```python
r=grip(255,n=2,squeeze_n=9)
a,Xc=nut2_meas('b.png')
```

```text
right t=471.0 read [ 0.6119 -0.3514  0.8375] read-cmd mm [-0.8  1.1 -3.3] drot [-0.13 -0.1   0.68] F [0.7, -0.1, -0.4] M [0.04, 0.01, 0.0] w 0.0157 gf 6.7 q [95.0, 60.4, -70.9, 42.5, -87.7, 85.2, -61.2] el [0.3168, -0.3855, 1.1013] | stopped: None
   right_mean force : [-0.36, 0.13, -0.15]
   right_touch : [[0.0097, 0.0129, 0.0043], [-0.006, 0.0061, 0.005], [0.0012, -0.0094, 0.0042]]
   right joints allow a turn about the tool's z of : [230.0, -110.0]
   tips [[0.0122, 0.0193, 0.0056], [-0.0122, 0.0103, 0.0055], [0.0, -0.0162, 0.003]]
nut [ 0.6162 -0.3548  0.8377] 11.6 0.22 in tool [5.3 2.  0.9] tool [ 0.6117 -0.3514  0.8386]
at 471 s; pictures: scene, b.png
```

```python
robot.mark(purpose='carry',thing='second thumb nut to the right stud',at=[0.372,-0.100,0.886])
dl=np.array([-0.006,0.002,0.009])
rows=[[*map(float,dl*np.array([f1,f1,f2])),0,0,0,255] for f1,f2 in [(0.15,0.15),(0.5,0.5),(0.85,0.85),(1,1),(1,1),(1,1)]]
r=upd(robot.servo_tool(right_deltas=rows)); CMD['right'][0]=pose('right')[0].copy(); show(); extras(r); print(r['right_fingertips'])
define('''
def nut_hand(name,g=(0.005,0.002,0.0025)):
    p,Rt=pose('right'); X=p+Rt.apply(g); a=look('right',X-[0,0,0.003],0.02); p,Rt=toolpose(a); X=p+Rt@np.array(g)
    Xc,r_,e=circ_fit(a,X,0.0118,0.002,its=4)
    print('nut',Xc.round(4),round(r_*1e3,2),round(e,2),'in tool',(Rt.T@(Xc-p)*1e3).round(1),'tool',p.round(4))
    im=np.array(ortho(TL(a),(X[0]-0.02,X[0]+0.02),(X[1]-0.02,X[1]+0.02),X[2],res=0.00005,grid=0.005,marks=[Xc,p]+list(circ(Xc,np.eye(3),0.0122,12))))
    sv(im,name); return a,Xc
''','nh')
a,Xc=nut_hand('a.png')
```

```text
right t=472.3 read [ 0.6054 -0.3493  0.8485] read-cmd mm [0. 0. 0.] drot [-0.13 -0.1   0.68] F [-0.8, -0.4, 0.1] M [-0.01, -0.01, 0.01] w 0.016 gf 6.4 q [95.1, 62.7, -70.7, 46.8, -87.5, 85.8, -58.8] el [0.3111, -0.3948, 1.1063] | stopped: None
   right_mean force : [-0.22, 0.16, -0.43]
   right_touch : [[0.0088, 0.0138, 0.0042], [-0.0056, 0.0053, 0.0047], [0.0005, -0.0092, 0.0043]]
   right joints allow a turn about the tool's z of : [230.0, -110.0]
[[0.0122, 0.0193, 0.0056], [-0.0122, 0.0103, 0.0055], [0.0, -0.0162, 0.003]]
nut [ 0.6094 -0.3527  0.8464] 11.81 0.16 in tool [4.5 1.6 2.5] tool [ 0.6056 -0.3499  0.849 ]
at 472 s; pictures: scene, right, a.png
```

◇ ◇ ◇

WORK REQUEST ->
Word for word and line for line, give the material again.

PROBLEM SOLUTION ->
```python
r=grip(255,n=2,squeeze_n=9)
a,Xc=nut2_meas('b.png')
```

```text
right t=471.0 read [ 0.6119 -0.3514  0.8375] read-cmd mm [-0.8  1.1 -3.3] drot [-0.13 -0.1   0.68] F [0.7, -0.1, -0.4] M [0.04, 0.01, 0.0] w 0.0157 gf 6.7 q [95.0, 60.4, -70.9, 42.5, -87.7, 85.2, -61.2] el [0.3168, -0.3855, 1.1013] | stopped: None
   right_mean force : [-0.36, 0.13, -0.15]
   right_touch : [[0.0097, 0.0129, 0.0043], [-0.006, 0.0061, 0.005], [0.0012, -0.0094, 0.0042]]
   right joints allow a turn about the tool's z of : [230.0, -110.0]
   tips [[0.0122, 0.0193, 0.0056], [-0.0122, 0.0103, 0.0055], [0.0, -0.0162, 0.003]]
nut [ 0.6162 -0.3548  0.8377] 11.6 0.22 in tool [5.3 2.  0.9] tool [ 0.6117 -0.3514  0.8386]
at 471 s; pictures: scene, b.png
```

```python
robot.mark(purpose='carry',thing='second thumb nut to the right stud',at=[0.372,-0.100,0.886])
dl=np.array([-0.006,0.002,0.009])
rows=[[*map(float,dl*np.array([f1,f1,f2])),0,0,0,255] for f1,f2 in [(0.15,0.15),(0.5,0.5),(0.85,0.85),(1,1),(1,1),(1,1)]]
r=upd(robot.servo_tool(right_deltas=rows)); CMD['right'][0]=pose('right')[0].copy(); show(); extras(r); print(r['right_fingertips'])
define('''
def nut_hand(name,g=(0.005,0.002,0.0025)):
    p,Rt=pose('right'); X=p+Rt.apply(g); a=look('right',X-[0,0,0.003],0.02); p,Rt=toolpose(a); X=p+Rt@np.array(g)
    Xc,r_,e=circ_fit(a,X,0.0118,0.002,its=4)
    print('nut',Xc.round(4),round(r_*1e3,2),round(e,2),'in tool',(Rt.T@(Xc-p)*1e3).round(1),'tool',p.round(4))
    im=np.array(ortho(TL(a),(X[0]-0.02,X[0]+0.02),(X[1]-0.02,X[1]+0.02),X[2],res=0.00005,grid=0.005,marks=[Xc,p]+list(circ(Xc,np.eye(3),0.0122,12))))
    sv(im,name); return a,Xc
''','nh')
a,Xc=nut_hand('a.png')
```

```text
right t=472.3 read [ 0.6054 -0.3493  0.8485] read-cmd mm [0. 0. 0.] drot [-0.13 -0.1   0.68] F [-0.8, -0.4, 0.1] M [-0.01, -0.01, 0.01] w 0.016 gf 6.4 q [95.1, 62.7, -70.7, 46.8, -87.5, 85.8, -58.8] el [0.3111, -0.3948, 1.1063] | stopped: None
   right_mean force : [-0.22, 0.16, -0.43]
   right_touch : [[0.0088, 0.0138, 0.0042], [-0.0056, 0.0053, 0.0047], [0.0005, -0.0092, 0.0043]]
   right joints allow a turn about the tool's z of : [230.0, -110.0]
[[0.0122, 0.0193, 0.0056], [-0.0122, 0.0103, 0.0055], [0.0, -0.0162, 0.003]]
nut [ 0.6094 -0.3527  0.8464] 11.81 0.16 in tool [4.5 1.6 2.5] tool [ 0.6056 -0.3499  0.849 ]
at 472 s; pictures: scene, right, a.png
```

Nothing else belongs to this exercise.